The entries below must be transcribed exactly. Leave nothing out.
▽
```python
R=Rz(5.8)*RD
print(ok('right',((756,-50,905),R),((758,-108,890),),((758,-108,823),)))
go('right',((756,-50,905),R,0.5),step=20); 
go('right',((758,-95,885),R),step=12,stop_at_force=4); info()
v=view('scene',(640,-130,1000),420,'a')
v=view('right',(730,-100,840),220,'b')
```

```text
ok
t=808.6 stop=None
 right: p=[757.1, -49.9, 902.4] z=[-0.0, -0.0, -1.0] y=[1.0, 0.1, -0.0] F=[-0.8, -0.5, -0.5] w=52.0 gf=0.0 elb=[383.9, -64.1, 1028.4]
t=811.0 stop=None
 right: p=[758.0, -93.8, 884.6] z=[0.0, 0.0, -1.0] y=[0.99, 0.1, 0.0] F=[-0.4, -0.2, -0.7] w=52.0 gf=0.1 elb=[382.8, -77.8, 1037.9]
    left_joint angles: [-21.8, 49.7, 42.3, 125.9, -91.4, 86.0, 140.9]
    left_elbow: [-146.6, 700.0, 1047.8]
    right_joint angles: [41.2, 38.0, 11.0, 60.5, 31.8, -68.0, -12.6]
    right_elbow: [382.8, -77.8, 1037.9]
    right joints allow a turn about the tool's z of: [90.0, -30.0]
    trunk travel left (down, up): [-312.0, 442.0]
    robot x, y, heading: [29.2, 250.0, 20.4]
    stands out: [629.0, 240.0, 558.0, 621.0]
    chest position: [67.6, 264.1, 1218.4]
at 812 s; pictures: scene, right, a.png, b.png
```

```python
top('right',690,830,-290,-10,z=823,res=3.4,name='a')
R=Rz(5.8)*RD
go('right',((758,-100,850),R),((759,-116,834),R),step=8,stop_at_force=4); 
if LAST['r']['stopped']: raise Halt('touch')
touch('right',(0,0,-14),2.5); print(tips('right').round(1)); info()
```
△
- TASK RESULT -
```python
R=Rz(5.8)*RD
print(ok('right',((756,-50,905),R),((758,-108,890),),((758,-108,823),)))
go('right',((756,-50,905),R,0.5),step=20); 
go('right',((758,-95,885),R),step=12,stop_at_force=4); info()
v=view('scene',(640,-130,1000),420,'a')
v=view('right',(730,-100,840),220,'b')
```

```text
ok
t=808.6 stop=None
 right: p=[757.1, -49.9, 902.4] z=[-0.0, -0.0, -1.0] y=[1.0, 0.1, -0.0] F=[-0.8, -0.5, -0.5] w=52.0 gf=0.0 elb=[383.9, -64.1, 1028.4]
t=811.0 stop=None
 right: p=[758.0, -93.8, 884.6] z=[0.0, 0.0, -1.0] y=[0.99, 0.1, 0.0] F=[-0.4, -0.2, -0.7] w=52.0 gf=0.1 elb=[382.8, -77.8, 1037.9]
    left_joint angles: [-21.8, 49.7, 42.3, 125.9, -91.4, 86.0, 140.9]
    left_elbow: [-146.6, 700.0, 1047.8]
    right_joint angles: [41.2, 38.0, 11.0, 60.5, 31.8, -68.0, -12.6]
    right_elbow: [382.8, -77.8, 1037.9]
    right joints allow a turn about the tool's z of: [90.0, -30.0]
    trunk travel left (down, up): [-312.0, 442.0]
    robot x, y, heading: [29.2, 250.0, 20.4]
    stands out: [629.0, 240.0, 558.0, 621.0]
    chest position: [67.6, 264.1, 1218.4]
at 812 s; pictures: scene, right, a.png, b.png
```

```python
top('right',690,830,-290,-10,z=823,res=3.4,name='a')
R=Rz(5.8)*RD
go('right',((758,-100,850),R),((759,-116,834),R),step=8,stop_at_force=4); 
if LAST['r']['stopped']: raise Halt('touch')
touch('right',(0,0,-14),2.5); print(tips('right').round(1)); info()
```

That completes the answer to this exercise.